The termination of federal grants supporting increased internet access across the country is reigniting concerns about the longstanding divide between students who can access digital tools at home and those who can’t.
The Federal Digital Equity Grants program was axed this month after President Donald Trump called the Biden-era law that created the funding “woke handouts” in a social media post.
The grants were a part of Former President Joe Biden’s $1 trillion infrastructure bill in 2021, which received bipartisan support and included significant investments in internet infrastructure, among other projects.
That effort was to include around $42 billion for “broadband deployment grants” to bring internet into low-connectivity areas and devote roughly $14 billion to helping families in low-income areas connect to broadband, Education Week reported at the time.
There was also initially around $2.75 billion earmarked for “digital equity” — dollars that lawmakers said could be spent on anything from laptops for students to digital literacy classes for senior citizens.
As a result of the Trump administration’s efforts to repeal the legislation, work that was either planned or just beginning in as many as 20 states is stalled.
In Illinois, for example, the state’s $23.7 million digital equity grant would have supported improving the digital infrastructure for 10 million people in rural areas and poorer communities, and increasing access for veterans and senior citizens, a group of congressional and state leaders, including Democratic Gov. JB Pritzker, said in a statement.

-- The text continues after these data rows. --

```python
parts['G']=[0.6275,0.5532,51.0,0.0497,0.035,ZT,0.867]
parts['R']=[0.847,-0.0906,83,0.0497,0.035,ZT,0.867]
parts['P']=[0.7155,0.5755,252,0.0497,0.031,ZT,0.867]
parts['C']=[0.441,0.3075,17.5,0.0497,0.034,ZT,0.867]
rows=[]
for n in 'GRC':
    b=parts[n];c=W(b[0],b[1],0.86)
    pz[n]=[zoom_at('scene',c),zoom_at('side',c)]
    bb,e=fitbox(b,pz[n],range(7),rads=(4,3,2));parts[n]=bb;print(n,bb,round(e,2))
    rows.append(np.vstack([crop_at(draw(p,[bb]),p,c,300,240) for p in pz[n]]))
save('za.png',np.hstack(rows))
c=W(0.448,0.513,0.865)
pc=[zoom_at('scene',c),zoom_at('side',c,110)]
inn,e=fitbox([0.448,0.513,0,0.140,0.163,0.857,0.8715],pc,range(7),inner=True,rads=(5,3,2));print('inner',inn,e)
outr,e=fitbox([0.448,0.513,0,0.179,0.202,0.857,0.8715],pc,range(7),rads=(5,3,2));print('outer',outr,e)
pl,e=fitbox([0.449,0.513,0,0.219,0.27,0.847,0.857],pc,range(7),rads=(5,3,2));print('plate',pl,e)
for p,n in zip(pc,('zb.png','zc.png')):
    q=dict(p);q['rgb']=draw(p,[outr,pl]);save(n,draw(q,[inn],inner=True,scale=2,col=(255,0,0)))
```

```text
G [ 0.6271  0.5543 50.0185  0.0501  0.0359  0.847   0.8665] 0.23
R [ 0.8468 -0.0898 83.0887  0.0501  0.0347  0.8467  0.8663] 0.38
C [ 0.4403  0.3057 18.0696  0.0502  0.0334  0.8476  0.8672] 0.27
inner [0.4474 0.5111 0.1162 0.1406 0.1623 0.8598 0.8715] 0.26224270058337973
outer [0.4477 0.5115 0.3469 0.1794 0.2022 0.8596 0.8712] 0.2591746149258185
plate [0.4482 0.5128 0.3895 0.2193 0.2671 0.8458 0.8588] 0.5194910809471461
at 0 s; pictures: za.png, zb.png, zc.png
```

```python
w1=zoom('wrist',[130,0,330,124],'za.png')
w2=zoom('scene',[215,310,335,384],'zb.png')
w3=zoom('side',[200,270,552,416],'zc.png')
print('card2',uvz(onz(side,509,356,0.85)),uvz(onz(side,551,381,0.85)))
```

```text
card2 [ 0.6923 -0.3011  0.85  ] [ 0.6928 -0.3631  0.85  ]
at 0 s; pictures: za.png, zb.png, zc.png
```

For companies selling digital tools to schools, the loss of these projects could bring new challenges to an already uncertain market.
Administrators may lean more heavily on vendors or nonprofit partners to close the digital gaps in their areas when it comes to expanding connectivity, providing devices, and offering robust offline functionality, said Julia Fallon, executive director of the State Educational Technology Directors Association.
It could also have a general cooling effect on school districts’ interest in digital tools if the students they serve are located in low-connectivity areas.
“When access is still a barrier, interest in adopting new digital tools can decline, either because of the logistical challenges or the perception that students won’t be able to benefit equitably,” Fallon said in an email. “That kind of disillusionment could stall momentum at a time when continued investment is critical.”
SETDA is advocating for the grants to be reinstated, calling on federal and state leaders to “stay the course,” and arguing that having access to the internet is essential for learning, workforce readiness, and civic participation.
The quality of in-school internet access has risen over time, bolstered in part by the $4 billion federal E-rate program, which subsidizes telephone, internet, and related projects for public and private schools.
In its latest nationwide report on school connectivity, Connect K-12, a tool that aggregates E-rate data, found that three-quarters of school districts are reaching the national benchmark for internet connectivity in 2023, while only around half of districts could say the same three years earlier.
Getting all students reliable internet access outside of school — which some proponents hoped the digital equity grants would help work toward — has remained a challenge.
The so-called digital divide especially came into focus during the COVID-19 pandemic, when some communities were more prepared than others to transition to learning entirely online.
“Equitable access to technology is not a partisan issue — it is a public good,” SETDA said in a statement, responding to the cut grants. “When all individuals have the tools, infrastructure, and skills to fully participate in modern society, everyone benefits.”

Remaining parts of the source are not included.